Ci riferiamo, nello specifico, alle Elezioni politiche 2018 per le quali già è possibile scommettere sul partito o sulla coalizione che prenderà più voti. Attualmente, sebbene manchino ancora quasi due mesi all’appuntamento del 4 marzo del 2018, gli operatori di scommesse puntano sulla vittoria del centrodestra proponendo di conseguenza, la quota più bassa per la coalizione guidata dall’ex Premier Silvio Berlusconi.

Per numero di voti attesi, inoltre, il Movimento 5 Stelle di Beppe Grillo, con Di Maio che è il candidato Premier, è bancato in seconda piazza, mentre per il Pd e per Matteo Renzi in questo momento i bookmakers prevedono un flop, ovverosia un risultato elettorale non solo al di sotto delle attese, ma anche del tutto insufficiente per avere poi in Parlamento la maggioranza per governare.

Le attuali quote proposte sulle Elezioni politiche del 4 marzo del 2018 sono in linea con la tendenza che emerge dai sondaggi da parte delle società demoscopiche. Ma a quasi due mesi dal voto, la partita per governare è ancora aperta e tutto può ancora succedere. Lo scenario più probabile è quello che, a conclusione del voto, nessun partito o coalizione raggiunga la fatidica soglia del 40% dei consensi al fine di poter avere in Parlamento una maggioranza autonoma.

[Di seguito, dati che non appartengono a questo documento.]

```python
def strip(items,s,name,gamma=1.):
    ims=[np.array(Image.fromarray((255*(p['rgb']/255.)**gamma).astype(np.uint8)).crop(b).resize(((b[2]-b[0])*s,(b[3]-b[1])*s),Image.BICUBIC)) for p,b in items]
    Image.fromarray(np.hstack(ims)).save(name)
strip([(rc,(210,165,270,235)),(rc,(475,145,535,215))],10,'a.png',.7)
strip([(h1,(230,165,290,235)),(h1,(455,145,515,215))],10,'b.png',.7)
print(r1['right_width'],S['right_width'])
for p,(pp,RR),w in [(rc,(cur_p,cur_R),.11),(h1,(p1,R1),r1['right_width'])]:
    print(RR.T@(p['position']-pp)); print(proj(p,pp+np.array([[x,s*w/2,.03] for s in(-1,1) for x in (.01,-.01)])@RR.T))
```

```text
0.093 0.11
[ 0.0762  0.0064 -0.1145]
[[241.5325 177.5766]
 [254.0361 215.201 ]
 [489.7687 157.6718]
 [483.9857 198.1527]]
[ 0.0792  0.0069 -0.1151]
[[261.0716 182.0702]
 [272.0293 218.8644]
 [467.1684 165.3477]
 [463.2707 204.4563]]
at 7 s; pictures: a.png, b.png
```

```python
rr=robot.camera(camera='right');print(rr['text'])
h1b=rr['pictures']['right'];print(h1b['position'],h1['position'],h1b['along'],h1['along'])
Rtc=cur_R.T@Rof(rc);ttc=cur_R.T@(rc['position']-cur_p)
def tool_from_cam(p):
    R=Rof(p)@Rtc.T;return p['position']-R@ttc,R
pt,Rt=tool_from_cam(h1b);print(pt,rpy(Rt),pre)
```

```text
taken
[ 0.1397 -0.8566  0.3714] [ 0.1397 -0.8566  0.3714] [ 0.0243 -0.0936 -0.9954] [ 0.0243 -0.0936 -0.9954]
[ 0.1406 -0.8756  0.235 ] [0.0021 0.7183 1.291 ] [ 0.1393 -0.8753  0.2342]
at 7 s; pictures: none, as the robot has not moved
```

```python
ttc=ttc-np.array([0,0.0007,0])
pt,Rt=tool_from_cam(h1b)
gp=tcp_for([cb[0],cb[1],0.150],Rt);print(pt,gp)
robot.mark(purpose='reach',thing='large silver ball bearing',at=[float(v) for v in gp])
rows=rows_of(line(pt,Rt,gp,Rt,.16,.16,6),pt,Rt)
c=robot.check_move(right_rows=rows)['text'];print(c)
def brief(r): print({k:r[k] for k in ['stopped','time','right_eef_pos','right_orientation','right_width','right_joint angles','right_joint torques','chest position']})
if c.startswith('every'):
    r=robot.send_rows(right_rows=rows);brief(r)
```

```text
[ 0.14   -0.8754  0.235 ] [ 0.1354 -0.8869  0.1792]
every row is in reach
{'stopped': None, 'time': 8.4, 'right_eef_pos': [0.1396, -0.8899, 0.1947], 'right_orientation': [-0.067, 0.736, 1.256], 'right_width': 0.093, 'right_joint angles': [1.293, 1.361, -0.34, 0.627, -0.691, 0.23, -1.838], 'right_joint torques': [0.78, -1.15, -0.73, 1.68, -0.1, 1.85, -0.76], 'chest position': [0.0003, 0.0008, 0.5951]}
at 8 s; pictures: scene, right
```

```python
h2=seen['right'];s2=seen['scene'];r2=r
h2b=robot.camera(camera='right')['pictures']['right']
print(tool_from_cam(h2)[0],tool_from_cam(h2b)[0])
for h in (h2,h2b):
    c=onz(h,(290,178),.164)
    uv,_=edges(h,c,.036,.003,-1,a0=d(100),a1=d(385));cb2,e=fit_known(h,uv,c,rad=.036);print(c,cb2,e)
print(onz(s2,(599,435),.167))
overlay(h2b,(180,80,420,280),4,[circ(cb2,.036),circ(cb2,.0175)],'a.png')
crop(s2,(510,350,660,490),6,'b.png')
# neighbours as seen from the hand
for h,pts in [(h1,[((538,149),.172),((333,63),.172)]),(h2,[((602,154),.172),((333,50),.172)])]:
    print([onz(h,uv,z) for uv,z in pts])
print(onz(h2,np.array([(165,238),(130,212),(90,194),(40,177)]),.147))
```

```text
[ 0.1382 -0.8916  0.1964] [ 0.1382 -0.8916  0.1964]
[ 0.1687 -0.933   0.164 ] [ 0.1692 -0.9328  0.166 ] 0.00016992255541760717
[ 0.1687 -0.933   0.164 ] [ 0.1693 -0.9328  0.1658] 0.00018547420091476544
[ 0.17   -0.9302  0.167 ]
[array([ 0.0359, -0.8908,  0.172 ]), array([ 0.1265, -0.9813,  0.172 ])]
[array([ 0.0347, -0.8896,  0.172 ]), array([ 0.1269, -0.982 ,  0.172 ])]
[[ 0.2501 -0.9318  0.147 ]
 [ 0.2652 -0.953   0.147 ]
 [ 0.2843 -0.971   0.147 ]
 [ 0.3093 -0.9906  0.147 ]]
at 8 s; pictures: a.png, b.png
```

In tal caso è probabile che non si vada subito al voto in quanto si scommette sul fatto che, con l’intervento del Presidente della Repubblica, il partito o coalizione con la maggioranza dei voti presi avvii una fase esplorativa, tra le forze parlamentari, al fine di trovare una maggioranza qualificata. Da questo punto di vista, ad oggi, c’è la netta contrarietà del MoVimento 5 Stelle che ha ribadito che, prima ed anche dopo il voto, non è disposto a stringere alleanze con altri partiti e/o coalizioni. Pure il centrodestra, a sua volta, ha ribadito che non farà alcuna alleanza con il centrosinistra, ovverosia con Liberi e Uguali e/o con il Partito Democratico di Matteo Renzi.